Track: User modeling, personalization and recommendation
Keywords: reinforcement learning, recommendation systems, user retention, non-stationary environment
TL;DR: We propose a novel RL algorithm for optimizing user retention, which can accurately identify environment changes and make safe adaptations accordingly.
Abstract: The field of Reinforcement Learning (RL) has garnered increasing attention for its ability of optimizing user retention in recommender systems. A primary obstacle in this optimization process is the environment non-stationarity stemming from the continual and complex evolution of user behavior patterns over time, such as variations in interaction rates and retention propensities. These changes pose significant challenges to existing RL algorithms for recommendations, leading to issues with dynamics and reward distribution shifts. This paper introduces a novel approach called Adaptive User Retention Optimization (AURO) to address this challenge. To navigate the recommendation policy in non-stationary environments, AURO introduces an state abstraction module in the policy network. The module is trained with a new value-based loss function, aligning its output with the estimated performance of the current policy. As the policy performance of RL is sensitive to environment drifts, the loss function enables the state abstraction to be reflective of environment changes and notify the recommendation policy to adapt accordingly.

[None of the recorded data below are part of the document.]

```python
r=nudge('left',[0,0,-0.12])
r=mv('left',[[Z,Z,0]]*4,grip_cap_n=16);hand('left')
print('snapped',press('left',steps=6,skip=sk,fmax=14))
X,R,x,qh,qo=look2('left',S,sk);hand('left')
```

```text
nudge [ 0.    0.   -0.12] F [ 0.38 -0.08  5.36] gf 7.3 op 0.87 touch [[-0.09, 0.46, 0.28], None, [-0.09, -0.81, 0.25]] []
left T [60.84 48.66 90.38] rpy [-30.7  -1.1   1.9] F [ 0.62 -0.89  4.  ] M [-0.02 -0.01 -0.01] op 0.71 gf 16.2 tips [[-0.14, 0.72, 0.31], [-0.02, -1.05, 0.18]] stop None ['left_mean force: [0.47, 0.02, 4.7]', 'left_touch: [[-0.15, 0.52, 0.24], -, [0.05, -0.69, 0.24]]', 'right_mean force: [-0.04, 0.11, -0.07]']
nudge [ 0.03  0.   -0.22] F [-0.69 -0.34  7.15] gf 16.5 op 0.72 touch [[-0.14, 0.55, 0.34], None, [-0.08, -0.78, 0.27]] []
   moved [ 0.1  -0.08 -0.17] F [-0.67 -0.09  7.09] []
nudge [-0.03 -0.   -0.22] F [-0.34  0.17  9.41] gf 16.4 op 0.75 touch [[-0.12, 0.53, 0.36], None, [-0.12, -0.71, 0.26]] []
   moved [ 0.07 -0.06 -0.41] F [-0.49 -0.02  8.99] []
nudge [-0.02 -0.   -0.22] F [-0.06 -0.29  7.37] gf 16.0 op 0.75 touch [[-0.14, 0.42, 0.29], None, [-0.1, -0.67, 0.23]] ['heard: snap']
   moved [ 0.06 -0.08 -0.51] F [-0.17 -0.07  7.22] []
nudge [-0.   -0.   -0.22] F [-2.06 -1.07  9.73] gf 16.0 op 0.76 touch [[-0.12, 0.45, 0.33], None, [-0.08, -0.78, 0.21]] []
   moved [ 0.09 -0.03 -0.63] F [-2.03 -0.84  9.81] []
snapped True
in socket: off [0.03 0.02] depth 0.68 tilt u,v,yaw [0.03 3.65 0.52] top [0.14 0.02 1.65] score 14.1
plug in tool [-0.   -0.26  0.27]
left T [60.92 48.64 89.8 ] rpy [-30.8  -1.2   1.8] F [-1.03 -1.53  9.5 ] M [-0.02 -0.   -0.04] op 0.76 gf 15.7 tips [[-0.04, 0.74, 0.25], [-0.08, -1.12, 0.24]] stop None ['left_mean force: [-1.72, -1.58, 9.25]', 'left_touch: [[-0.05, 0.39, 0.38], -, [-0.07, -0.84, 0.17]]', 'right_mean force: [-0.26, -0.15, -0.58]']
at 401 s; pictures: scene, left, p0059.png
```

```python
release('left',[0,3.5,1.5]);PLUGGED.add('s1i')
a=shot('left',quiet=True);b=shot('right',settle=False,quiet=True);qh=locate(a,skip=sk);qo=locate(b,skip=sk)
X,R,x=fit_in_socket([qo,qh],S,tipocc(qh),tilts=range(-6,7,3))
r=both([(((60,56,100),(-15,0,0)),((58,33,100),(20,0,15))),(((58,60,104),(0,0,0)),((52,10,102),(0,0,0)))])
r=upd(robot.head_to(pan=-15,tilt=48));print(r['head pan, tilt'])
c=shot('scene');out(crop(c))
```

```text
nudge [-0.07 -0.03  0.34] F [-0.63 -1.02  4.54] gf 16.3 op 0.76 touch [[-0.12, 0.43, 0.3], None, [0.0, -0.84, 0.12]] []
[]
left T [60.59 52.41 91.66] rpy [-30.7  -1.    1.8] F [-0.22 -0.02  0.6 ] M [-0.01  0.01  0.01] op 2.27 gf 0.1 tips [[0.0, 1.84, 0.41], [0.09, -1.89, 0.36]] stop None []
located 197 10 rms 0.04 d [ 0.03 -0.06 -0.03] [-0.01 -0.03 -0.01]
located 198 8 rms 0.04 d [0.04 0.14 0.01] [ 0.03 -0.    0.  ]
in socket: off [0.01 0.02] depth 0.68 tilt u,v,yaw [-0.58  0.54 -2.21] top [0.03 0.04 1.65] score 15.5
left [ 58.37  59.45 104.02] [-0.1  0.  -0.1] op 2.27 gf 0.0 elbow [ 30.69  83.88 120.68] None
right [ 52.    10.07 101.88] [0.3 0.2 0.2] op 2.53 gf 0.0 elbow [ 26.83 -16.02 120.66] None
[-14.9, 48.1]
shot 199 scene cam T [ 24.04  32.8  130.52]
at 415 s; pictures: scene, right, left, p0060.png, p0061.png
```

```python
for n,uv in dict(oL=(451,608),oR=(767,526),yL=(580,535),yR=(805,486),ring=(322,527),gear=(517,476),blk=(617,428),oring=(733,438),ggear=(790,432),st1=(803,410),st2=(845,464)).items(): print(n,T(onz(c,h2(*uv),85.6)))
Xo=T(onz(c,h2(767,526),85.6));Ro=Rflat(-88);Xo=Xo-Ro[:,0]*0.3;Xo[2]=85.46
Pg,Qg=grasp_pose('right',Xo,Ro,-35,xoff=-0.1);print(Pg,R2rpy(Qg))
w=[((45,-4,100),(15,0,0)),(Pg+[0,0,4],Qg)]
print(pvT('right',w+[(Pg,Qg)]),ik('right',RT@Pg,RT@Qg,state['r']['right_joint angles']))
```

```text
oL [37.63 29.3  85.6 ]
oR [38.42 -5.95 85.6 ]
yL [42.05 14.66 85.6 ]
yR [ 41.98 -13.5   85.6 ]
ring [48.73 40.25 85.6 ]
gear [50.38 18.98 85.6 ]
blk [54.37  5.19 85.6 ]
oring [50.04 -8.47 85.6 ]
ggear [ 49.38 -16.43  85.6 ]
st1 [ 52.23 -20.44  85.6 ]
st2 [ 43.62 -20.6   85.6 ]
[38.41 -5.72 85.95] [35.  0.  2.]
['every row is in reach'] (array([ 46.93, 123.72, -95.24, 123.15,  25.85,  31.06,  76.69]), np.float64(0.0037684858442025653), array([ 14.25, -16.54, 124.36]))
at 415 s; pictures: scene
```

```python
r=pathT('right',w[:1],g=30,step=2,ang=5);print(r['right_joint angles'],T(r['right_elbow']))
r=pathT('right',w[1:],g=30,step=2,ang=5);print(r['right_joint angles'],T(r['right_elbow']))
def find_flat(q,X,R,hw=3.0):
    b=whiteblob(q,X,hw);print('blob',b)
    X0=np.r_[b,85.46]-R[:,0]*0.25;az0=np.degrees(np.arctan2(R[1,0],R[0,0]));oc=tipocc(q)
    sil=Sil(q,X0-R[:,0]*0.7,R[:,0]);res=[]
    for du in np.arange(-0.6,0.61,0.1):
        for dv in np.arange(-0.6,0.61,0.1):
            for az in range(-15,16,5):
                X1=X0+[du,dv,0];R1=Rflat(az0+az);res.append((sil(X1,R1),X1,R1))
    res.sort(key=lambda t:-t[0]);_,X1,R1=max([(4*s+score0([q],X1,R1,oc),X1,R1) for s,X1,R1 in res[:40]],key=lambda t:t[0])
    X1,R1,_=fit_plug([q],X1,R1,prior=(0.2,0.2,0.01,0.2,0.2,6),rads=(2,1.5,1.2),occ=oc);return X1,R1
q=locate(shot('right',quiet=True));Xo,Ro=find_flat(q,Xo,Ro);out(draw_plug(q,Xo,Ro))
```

Additionally, the non-stationarity of the environment introduces the problem of implicit cold start, where the recommendation policy continuously interacts with users displaying novel behavior patterns. AURO encourages exploration guarded by performance-based rejection sampling to maintain a stable recommendation quality in the cost-sensitive online environment.
Extensive empirical analysis are conducted in a user retention simulator, the MovieLens dataset, and a live short-video recommendation platform, demonstrating AURO's superior performance against all evaluated baseline algorithms.